ガリー侵食の発生域を衛星データの画像解析によって抽出する
フィリピン・ルソン島北部カガヤン川沿いの丘陵地帯において、近年顕著になったガリー侵食の発生実態の把握のため、高空間分解能衛星データの画像解析によりガリー発生域を抽出する手法を開発する。衛星データの利用により、現地調査が行われない地域を含めた広域のガリー侵食の分布を迅速に把握する。
背景・ねらい
傾斜地では強雨により地表にある土壌が侵食され流れ出るが、谷状に表土がえぐられた現象がガリーであり、その発生により農地における作業性や生産性が低下する。ガリー侵食の発生域を把握するため、従来は現地地上調査や航空写真の撮影等が行われてきたが、広域を対象に既存データを利用するなどして迅速に把握する手法として、地上分解能が1m以下となる高空間分解能衛星データの活用が考えられる。ただし、衛星画像上にはガリー侵食域と見かけ上類似する他の地物があるため、こうした類似物を除外してガリー侵食域のみを抽出する解析技術を開発する。
成果の内容・特徴
- フィリピン・ルソン島北部の丘陵地において、近年ガリー侵食が顕著に見られる地域があり(写真1)、解析対象地域として選定する。
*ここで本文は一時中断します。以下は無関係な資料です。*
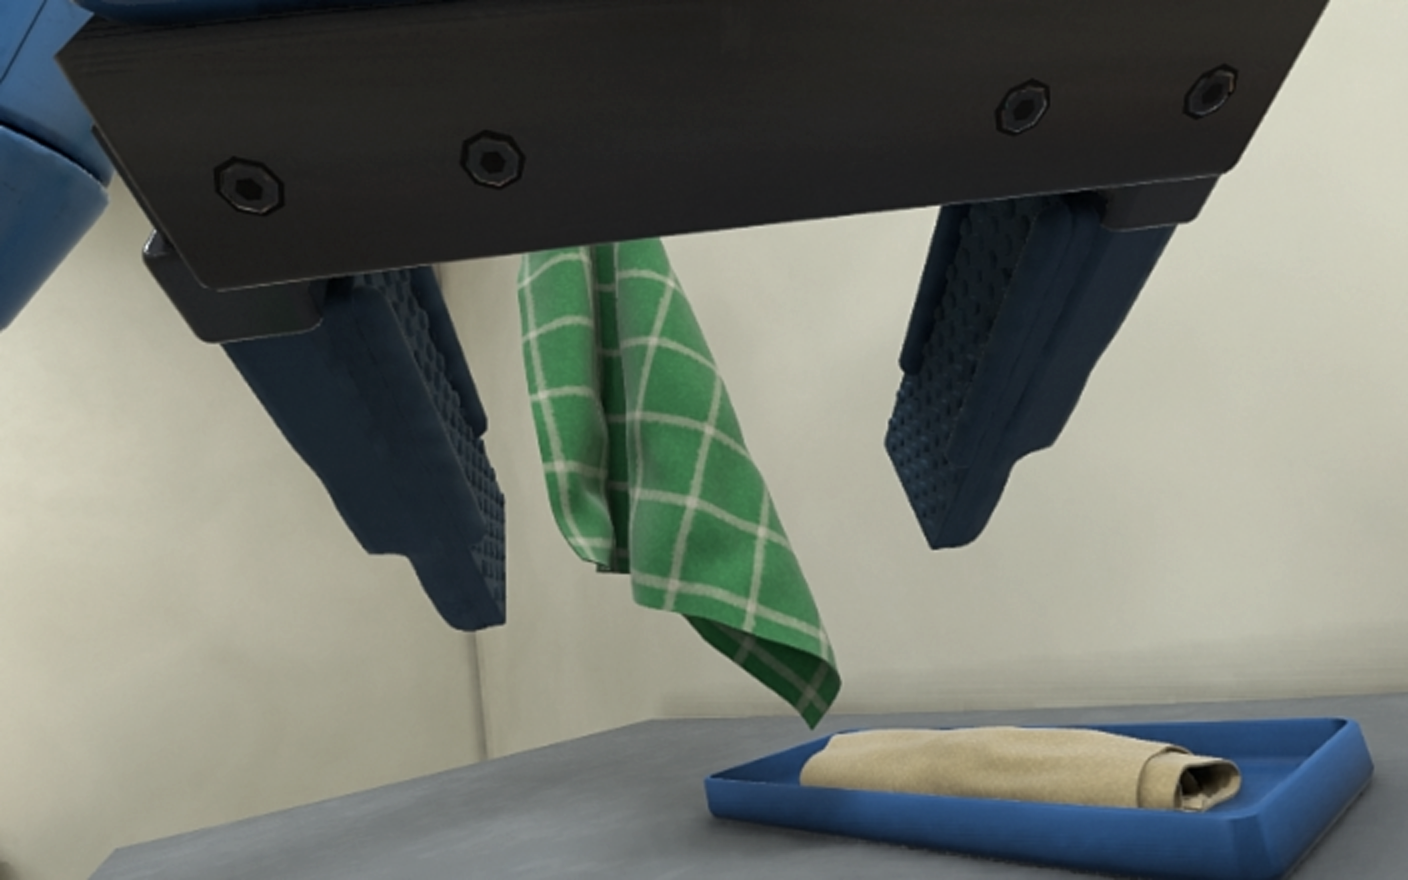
- 耕作地がほぼ裸地化した時期に観測された空間分解能が0.5mであるWorldView衛星パンクロマティックデータ画像を用い、エッジ抽出によりガリー侵食域の候補となる線状の地物を判別し、さらに、ガリー以外の地物を除外して、ガリーのみを抽出する手法を開発する。地形条件(斜面方向に沿っていない個所、尾根上の個所)、土地利用条件(森林域)、画像テクスチャ(分散値、均質性、コントラスト、異質性、エントロピーが一定の範囲を持つ個所)、輝度値(周囲に比べて高い個所)に基づく地域を抽出し、除外すべきマスクデータとする。
- ガリー侵食域を保持しつつ、除外域を適切に識別し、ガリー侵食が発生している場所と影響域の空間的広がりが示され、地理座標系を有したデジタルデータとして整備される(図1)。
- フィリピン土壌水管理局が選択的に実施したガリーの測量データと比較したところ、抽出率の平均値は63.4%であるが、衛星観測時に地表面が十分に裸地化していない場合や、ガリーによる影が明瞭に見え難い場合に抽出率が低下するケースはある(図2、表1)。一方で、現地測量が行われなかったガリーも抽出され、ガリーの広域分布状況の把握に有効である。
成果の活用面・留意点
- ガリー発生域の分布を示す情報を整備することで、ガリーの発生・発達を誘引する条件の分析、また、土地劣化の空間的な広がりの把握や生産への影響の評価が行え、地域レベルの土壌保全と生産性の維持に資する土地利用計画に参照される情報が提供できる。
- 世界中のあらゆる地域を対象とした高空間分解能衛星データの蓄積が進んでおり、傾斜地における土地劣化をグローバルに監視する技術としての活用が期待される。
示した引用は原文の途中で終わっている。